Just when you thought the move to Melbourne was big enough news, Heston Blumenthal has dropped an even bigger bombshell. In an unexpected and somewhat bizarre move, the British chef announced that The Fat Duck would be moving to an all-duck menu.
“I know it sounds strange. Believe me, I understand,” said Blumenthal, “but if you look at Beijing or Tokyo, there are plenty of restaurants that just do duck, and this kind of specialisation seems like the logical progression in what we do.”
Though precise details are still being worked out on how the transition to the new menu will unfold, Blumenthal has said that many of the dishes that have become Fat Duck signatures will remain. He made mention of the ease with which snail porridge would become duck porridge, how readily the nitro-scrambled egg and bacon ice-cream can be refashioned into nitro-scrambled duck-egg and duck-bacon ice-cream, and how the whisky gums, formerly comprising jellied versions of different drams stuck on a map of Scotland, would be rendered as the great duck fats of the world in the form of liquid-centred jelly beans.
One of the most remarkable of the reworkings Blumenthal has described is the famed Sound of the Sea. The original dish explored the connection between auditory prompts and the perception of taste; the diner has hitherto donned headphones to enjoy the immersive experience of the sounds of gulls and lapping waves as they ate the course. Now, with Sound of the Duck, the seafood on the plate remains the same, but the soundtrack is duck calls followed by shotgun blasts. “It’s really incredible,” enthused Blumenthal. “Where before you thought you were eating seaweed, clams cockles, mussels and other sea life, now, just by changing what you’re listening to, it all has the suggestion of duck. Fishy duck, yes, but duck all the same.”
Perhaps the most controversial move, though, is Blumenthal’s decision to train ducks to deliver certain of the courses – even when those courses contain duck. The ducks in question have been humanely netted along the banks of the Thames, with the approval and assistance of the Department for Environment, Food and Rural Affairs, and Blumenthal has personally devoted weeks of his own time to teaching them. Blumenthal was quick to assure his fans that ducks that failed to meet the standards for service wouldn’t automatically end up on the menu. “They’re as much a part of the team as any of us, and we’d hardly poach one of the other waiters in liquorice gel and serve them with a vanilla anglaise just because they dropped a spoon, would we?”
It was in fact this radical front-of-house project, the chef revealed, that was behind the need to close the restaurant in England for an extended period and move the business to Melbourne for most of the year. “When you think about it, the training and fattening of 90 ducks to replace up to two-thirds of our floor staff” – the ducks have thus far proven incapable of pouring wine – “is a gargantuan task, and one we needed to completely clear out the restaurant at Bray to accomplish.”

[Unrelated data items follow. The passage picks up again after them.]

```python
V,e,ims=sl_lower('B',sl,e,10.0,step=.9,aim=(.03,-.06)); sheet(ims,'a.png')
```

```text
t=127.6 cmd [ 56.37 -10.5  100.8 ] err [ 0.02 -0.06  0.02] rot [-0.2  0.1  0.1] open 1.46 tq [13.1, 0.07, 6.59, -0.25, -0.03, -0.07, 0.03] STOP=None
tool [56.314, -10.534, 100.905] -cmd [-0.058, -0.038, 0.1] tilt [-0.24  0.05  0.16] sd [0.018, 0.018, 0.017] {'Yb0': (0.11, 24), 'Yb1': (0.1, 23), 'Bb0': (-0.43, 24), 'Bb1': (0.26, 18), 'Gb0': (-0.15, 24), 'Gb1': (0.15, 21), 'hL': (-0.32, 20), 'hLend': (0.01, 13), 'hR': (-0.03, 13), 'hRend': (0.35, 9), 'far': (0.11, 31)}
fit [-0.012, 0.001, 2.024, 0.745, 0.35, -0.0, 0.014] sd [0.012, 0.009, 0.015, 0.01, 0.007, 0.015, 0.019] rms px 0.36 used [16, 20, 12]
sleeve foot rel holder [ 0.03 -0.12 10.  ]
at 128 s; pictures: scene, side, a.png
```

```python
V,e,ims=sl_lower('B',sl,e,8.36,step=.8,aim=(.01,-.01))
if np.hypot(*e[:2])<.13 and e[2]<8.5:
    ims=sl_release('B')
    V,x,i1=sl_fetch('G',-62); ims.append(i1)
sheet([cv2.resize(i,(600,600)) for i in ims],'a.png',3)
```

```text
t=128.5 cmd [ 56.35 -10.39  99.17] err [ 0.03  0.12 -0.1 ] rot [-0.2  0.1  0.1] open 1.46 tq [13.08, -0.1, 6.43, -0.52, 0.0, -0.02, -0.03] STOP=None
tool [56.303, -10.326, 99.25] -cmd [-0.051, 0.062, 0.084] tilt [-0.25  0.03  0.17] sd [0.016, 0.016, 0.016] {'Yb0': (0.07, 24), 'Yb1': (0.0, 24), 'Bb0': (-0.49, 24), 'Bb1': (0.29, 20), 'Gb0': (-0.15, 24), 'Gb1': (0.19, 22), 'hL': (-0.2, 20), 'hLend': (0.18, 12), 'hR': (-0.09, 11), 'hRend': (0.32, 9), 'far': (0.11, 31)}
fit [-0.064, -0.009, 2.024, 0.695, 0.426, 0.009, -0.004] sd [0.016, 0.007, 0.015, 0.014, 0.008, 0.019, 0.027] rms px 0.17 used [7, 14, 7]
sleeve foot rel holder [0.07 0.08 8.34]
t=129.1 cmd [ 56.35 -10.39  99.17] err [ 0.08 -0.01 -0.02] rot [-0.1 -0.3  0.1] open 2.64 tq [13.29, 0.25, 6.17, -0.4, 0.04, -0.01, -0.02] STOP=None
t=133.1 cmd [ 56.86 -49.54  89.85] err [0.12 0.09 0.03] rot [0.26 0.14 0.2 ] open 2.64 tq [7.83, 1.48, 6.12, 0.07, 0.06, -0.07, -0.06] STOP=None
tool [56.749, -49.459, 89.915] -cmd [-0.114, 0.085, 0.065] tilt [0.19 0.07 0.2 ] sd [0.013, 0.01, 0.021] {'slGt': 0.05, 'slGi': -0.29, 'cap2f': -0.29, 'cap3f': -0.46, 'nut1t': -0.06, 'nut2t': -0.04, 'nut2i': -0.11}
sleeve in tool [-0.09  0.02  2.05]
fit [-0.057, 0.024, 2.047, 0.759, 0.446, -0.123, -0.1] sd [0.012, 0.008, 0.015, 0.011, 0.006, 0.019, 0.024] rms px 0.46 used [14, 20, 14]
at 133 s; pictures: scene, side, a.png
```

As ever, no matter how loopy his proposals, Blumenthal has no shortage of historical precedents to cite as inspiration. “You only have to look to Chaucer detailing the training of water-fowl at inns in “The Cook’s Tale” in The Canterbury Tales, or the interlude in the first-folio version of King Lear where Gloucester drinks tea brought to him by a tame goose,” he said. “And British history is rife with examples of this sort of hospitality, whether it’s the famed Tudor toast-swans, or the flock of tame whisky-geese maintained by the late Queen Mother at Balmoral. It’s only fitting that we carry on the tradition, be it with mallards, grebes or loons.”
The Fat Duck’s all-duck menu is expected to make its first appearance before noon on 1 April 2016.